Y, ya que estamos en Barcelona, ¿cómo explicar que en esta ciudad tan librepensadora, en el mejor sentido de esta palabra, siga brotando esa inmensidad de la basílica de la Sagrada Família? A los occidentales se nos olvida la fe, sentida como una antigualla, pero muchas de las personas que solo ven en la Semana Santa una epifanía del turismo y, en consecuencia, se han acercado por estas fechas a Catalunya han hecho cola para visitar esta construcción religiosa. Da la impresión de que somos como los visigodos: hemos derrotado el imperio romano de la creencia cristiana, pero después vivimos en la sociedad que los cristianos crearon, con sus calendarios y sus geografías.
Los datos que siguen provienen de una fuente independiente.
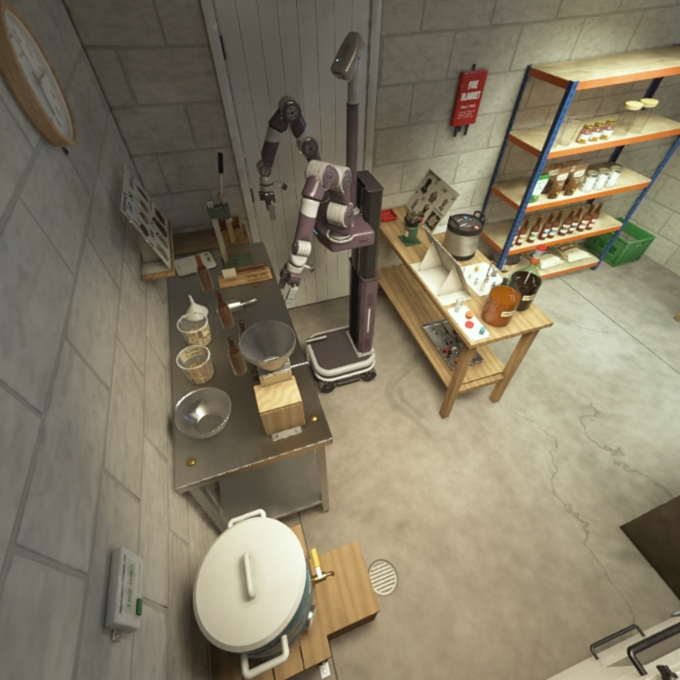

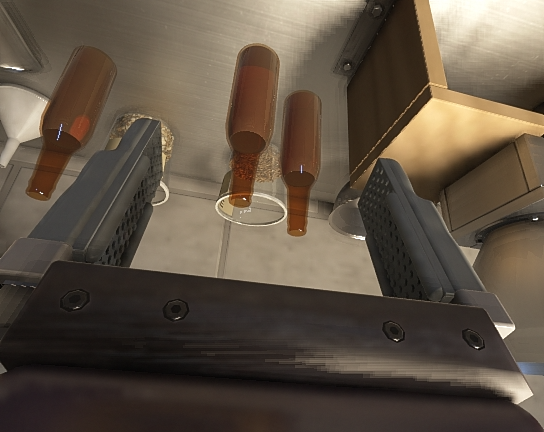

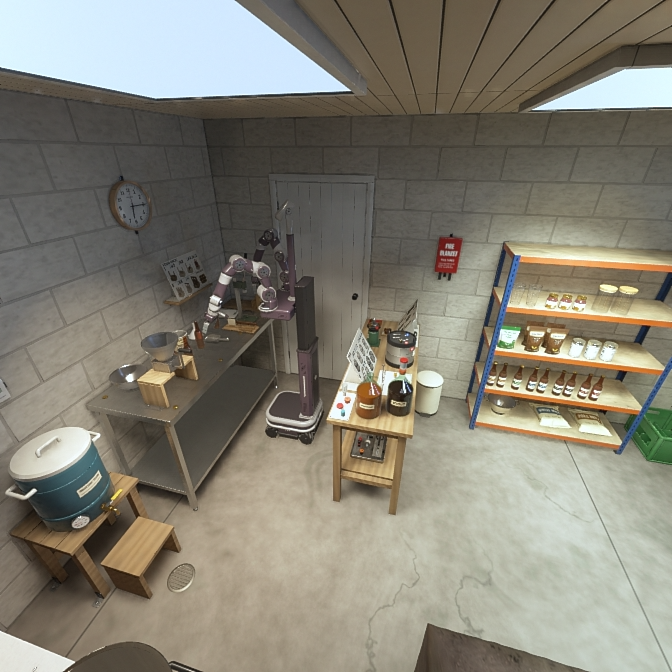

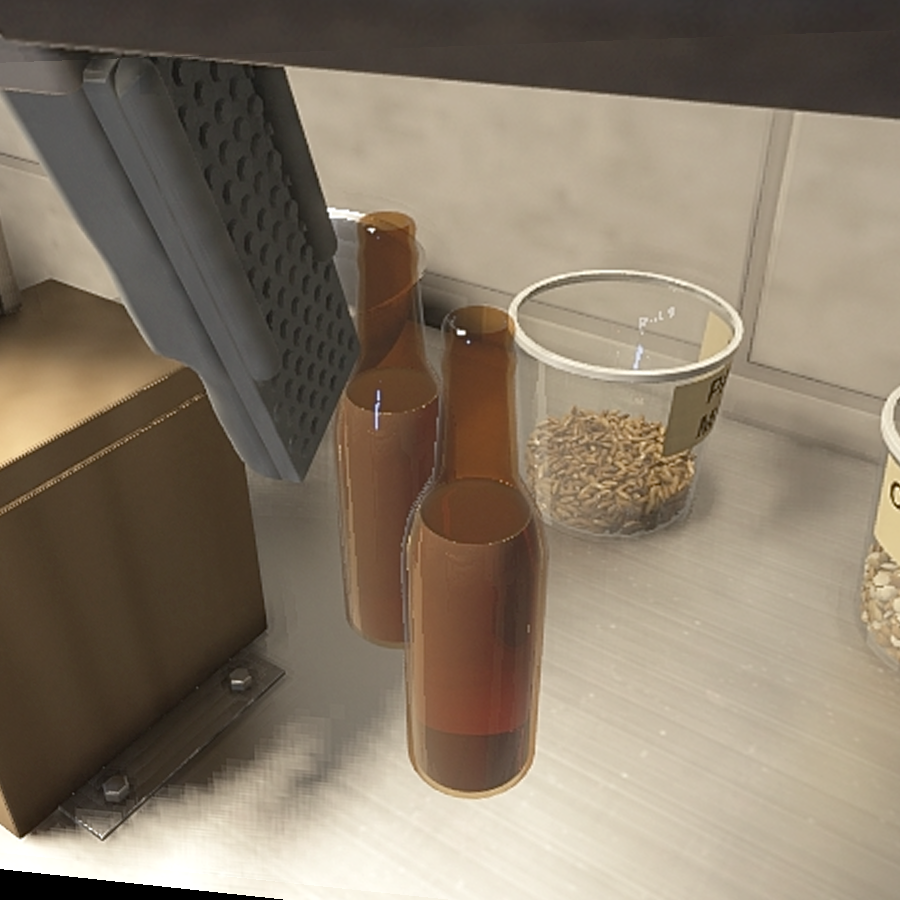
De hecho, las filosofías materialistas suelen ser estrechas y no logran, no quieren, abarcar toda la dimensión de lo humano. Nos miran y comentan: “Esas piernas con las que usted camina sus sueños no existen” o “esas manos con las que usted dibuja sus fantasías no son reales”. Es como si recortaran la fotografía de nuestra realidad y la redujeran al rectángulo de nuestra imagen en el DNI o en el pasaporte. La crucifixión, al menos, nos da nuestro cuerpo entero o incluso todos nuestros cuerpos, reales e imaginarios, y, por mí, la considero preferible a las brutales amputaciones del materialismo más feroz, que nos sienta para siempre en una silla de ruedas biográfica.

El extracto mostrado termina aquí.